This year at New Stage Theatre, "A Christmas Carol" has a new concept. Everything is different, but the script is the same. There is more detail than ever, and veteran set designer and director Sam Sparks is directing it for the first time.
There are more songs, and the crew has added dance to the production. You'll hear jazz and gospel music throughout the show, accompanying an even greater number of Christmas carols. Laura Hastings brings the emotions of loss, hope and hurt together as she sings "What Child Is This." Hastings plays Old Sara, Belle and Mrs. Cratchit.
This year's show is like a play within a play, in that the characters are street people playing their roles in Dickens' play.
Hastings says, "It's really neat because you get a different take on it. Instead of it being ritzy, you get more of a reality."
For example, in contrast to the ordinary lavish set, this one features a dumpster along with other street pieces of urban life.
"It doesn't turn from street into this big fancy setting," Hastings explains. "That's the magic of it."
Bill Ford Campbell plays Scrooge, and he adds energy to the show. His body language is animated, and he steps all the way into character. In the beginning, he's asleep in the street. Another homeless person hands him his hat, and he becomes Scrooge.
Turner Crumbley, 27, plays David, the narrator who is also a street person. "There's sort of a community thing that is involved in this version that has been absent," Crumbley says. The homeless are more involved. The concept, staging, and design are just as much about the narrator and street people as they are Scrooge.
"We're trying to say that the story is about life's missed opportunities, and you're not going through this alone," Sparks, the director says. "We all experience mishaps and we're experiencing this together as a community."
Crumbley's voice sets the tone. It feels like you're listening to one of the greatest storytellers tell a famous story. "It's still the same carol, but it's got a lot more texture than the productions in years past," he says.
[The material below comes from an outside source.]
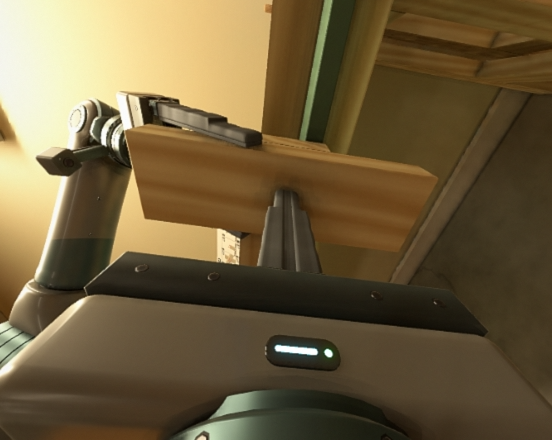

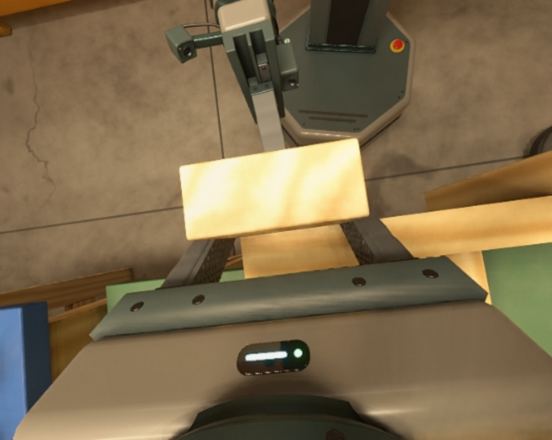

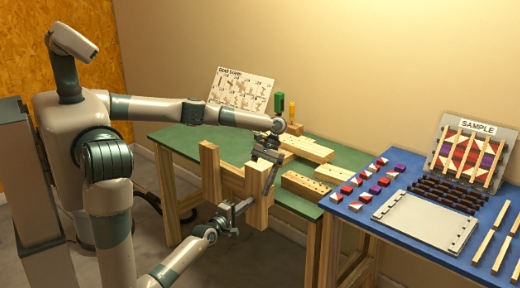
The acting experience in the cast ranges from amateur to professional. For some actors, this is their 14th season to performthis play, while for others this is their second or third. This makes Sparks' directorial communication different to each performer because of differing experience.
The other performers in the show include: Dianne Brown as Mrs. Fezziwig/Mrs. Dilber, Chris Roebuck as 2nd Solicitor/Christmas Present, Jessica Wilkinson as Kate, James Anderson as Marley/Fezziwig/Old Joe, Matt Ward as Cratchit, Will Hickman as Fred, Michael Guidry as Willie/Ebenezer/Topper/Ghost of Christmas Yet to Come, Will Kennedy as Tiny Tim, Roshell McKevie as Christmas Past, David Pigott as Dick, Davis Gunter as Mr. Pip, Nick Judin as Blind Man, Travis Hodges and Jordan White as Mankind's children, Max Palmer as 1st Man, Julian Preston is playing Peter Cratchit, Eliza Neely as Belinda, Kyla Smith as Suzanne and Michelle Jackson as Martha.
The show runs Dec. 2-18 for a 19-performance run. Curtain times for the performances are Thursday-Saturday at 7:30 p.m. and 2 p.m. for the Sunday matinees. There aren't any performances on Monday, Tuesday or Wednesday. Two additional matinees have been added on Dec. 10 and 17 at 2 p.m.
Ticket prices are $18 for adults, $15 for students and seniors, $10 for children 12 and under and $12 for groups of 20 or more. There is also a special family package for $50. This includes two tickets for adults and two for children.